La nouvelle Déclaration de Lima, adoptée à l'ouverture ce matin de la Conférence générale de l'ONUDI, qui durera toute la semaine, souligne la pertinence du développement industriel durable et inclusif comme base d'une croissance économique soutenue.

« En intégrant de façon équilibrée les trois piliers du développement durable – économique, social et environnemental –, nous sommes convaincus que les mesures efficaces en faveur du développement industriel durable et inclusif devraient englober le renforcement des capacités productives d'une manière qui prend en charge la transformation structurelle de l'économie ; encourage la croissance économique et la création d'emplois décents ; améliore la productivité et le développement, le transfert et l'absorption de technologies et soutient la recherche et le développement », indique le document.

S'exprimant à l'ouverture de la Conférence générale, le Secrétaire général Ban Ki-moon a rappelé que le monde d'aujourd'hui était confronté à l'inégalité, à la volatilité et à l'incertitude. « Nous sommes témoins d'une urbanisation rapide. Ce qui signifie une population mondiale en pleine expansion, une production accrue de biens et de services avec des ressources qui s'amenuisent et la contrainte de générer moins de déchets et de pollution ».
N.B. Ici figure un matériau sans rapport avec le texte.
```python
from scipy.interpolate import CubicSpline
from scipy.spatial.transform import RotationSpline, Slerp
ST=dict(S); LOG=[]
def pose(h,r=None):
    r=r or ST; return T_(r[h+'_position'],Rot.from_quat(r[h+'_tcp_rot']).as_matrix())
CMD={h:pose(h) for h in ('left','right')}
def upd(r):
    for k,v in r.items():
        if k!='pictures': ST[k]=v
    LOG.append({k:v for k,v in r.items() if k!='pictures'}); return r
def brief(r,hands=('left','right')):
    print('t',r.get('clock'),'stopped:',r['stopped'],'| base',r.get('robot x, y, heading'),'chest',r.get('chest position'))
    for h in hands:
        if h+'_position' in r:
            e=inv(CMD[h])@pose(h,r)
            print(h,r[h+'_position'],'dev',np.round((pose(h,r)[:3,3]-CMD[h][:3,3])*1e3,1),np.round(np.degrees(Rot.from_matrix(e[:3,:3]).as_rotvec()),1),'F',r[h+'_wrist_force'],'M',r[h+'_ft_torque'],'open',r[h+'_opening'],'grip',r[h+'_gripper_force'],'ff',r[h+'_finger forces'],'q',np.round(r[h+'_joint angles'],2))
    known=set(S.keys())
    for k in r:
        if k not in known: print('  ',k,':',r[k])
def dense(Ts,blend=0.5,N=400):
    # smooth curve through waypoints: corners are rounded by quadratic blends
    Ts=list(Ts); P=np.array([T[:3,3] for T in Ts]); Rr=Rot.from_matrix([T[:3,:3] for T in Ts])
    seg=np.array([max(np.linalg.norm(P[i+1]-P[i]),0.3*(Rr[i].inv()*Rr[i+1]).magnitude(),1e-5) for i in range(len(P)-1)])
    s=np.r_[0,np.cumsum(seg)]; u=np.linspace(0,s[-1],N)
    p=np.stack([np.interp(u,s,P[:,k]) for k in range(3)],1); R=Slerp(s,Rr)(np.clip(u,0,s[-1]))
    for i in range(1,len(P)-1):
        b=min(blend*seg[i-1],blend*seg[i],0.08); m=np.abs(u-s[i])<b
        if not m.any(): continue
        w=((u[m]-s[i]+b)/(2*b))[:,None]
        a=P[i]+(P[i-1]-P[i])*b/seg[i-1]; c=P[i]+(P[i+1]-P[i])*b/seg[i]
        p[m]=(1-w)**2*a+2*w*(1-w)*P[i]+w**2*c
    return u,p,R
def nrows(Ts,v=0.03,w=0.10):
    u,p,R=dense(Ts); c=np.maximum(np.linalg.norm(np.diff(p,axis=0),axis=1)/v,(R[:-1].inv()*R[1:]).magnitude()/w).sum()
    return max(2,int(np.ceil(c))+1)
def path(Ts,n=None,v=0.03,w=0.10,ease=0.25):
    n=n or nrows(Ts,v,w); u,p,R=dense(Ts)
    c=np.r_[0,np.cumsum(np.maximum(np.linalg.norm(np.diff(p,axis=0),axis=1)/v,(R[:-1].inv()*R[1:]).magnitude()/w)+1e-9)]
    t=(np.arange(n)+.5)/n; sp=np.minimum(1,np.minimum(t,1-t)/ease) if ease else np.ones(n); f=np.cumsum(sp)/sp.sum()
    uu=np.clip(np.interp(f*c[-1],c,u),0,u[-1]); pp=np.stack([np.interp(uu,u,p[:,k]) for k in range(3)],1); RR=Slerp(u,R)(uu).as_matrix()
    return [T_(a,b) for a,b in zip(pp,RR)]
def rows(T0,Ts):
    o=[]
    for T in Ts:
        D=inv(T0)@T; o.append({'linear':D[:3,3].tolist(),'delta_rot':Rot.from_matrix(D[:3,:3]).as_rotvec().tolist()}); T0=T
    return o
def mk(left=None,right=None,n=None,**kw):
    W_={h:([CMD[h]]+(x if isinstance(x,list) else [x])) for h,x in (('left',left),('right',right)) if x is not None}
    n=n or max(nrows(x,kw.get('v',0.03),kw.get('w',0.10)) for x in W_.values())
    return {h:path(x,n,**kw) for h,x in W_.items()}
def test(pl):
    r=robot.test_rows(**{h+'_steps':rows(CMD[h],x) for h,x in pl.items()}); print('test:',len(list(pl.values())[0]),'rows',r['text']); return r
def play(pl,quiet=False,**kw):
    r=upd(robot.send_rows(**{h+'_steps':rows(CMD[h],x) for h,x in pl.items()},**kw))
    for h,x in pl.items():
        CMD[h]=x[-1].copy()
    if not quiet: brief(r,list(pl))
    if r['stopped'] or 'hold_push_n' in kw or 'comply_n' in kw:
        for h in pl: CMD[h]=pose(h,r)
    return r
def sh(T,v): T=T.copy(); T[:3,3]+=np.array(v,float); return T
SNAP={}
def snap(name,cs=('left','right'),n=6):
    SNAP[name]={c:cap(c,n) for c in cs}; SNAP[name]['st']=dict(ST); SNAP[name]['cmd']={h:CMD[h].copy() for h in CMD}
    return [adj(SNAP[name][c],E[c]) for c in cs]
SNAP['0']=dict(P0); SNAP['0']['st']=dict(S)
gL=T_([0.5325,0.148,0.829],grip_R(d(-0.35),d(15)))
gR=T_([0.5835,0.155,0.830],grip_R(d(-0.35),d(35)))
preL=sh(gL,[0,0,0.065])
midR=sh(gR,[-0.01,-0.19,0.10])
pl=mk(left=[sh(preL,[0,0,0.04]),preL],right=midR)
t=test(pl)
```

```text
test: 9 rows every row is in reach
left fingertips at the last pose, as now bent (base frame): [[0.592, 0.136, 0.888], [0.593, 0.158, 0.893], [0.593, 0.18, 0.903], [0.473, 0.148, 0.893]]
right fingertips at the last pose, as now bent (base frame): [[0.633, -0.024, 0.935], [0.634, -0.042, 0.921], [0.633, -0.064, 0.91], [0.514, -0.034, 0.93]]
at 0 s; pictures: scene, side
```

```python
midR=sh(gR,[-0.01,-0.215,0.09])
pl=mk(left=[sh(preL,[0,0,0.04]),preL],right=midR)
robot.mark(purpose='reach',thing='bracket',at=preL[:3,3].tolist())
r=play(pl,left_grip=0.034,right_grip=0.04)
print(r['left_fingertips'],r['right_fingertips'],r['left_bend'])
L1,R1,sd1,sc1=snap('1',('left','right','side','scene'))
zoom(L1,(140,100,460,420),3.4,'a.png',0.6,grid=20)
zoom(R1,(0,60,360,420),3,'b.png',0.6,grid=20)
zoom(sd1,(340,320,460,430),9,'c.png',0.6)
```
Bien que ces défis soient « redoutables », de nombreuses possibilités permettent d'envisager un progrès commun. « Les connaissances et la technologie du 21ème siècle continuent de progresser. De plus en plus de success stories peuvent être mis sur le compte de politiques adéquates, d'incitations et d'investissements réfléchis », déclare M. Ban.

Le patron de l'ONU a également mis en évidence trois domaines dans lesquels l'ONUDI est particulièrement bien placée pour mettre l'humanité sur une voie à la fois plus sûre et plus prospère : contribuer à l'élaboration de l'avenir du programme de développement mondial : créer une dynamique de viabilité de l'environnement ; et aider à relever le défi des changements climatiques.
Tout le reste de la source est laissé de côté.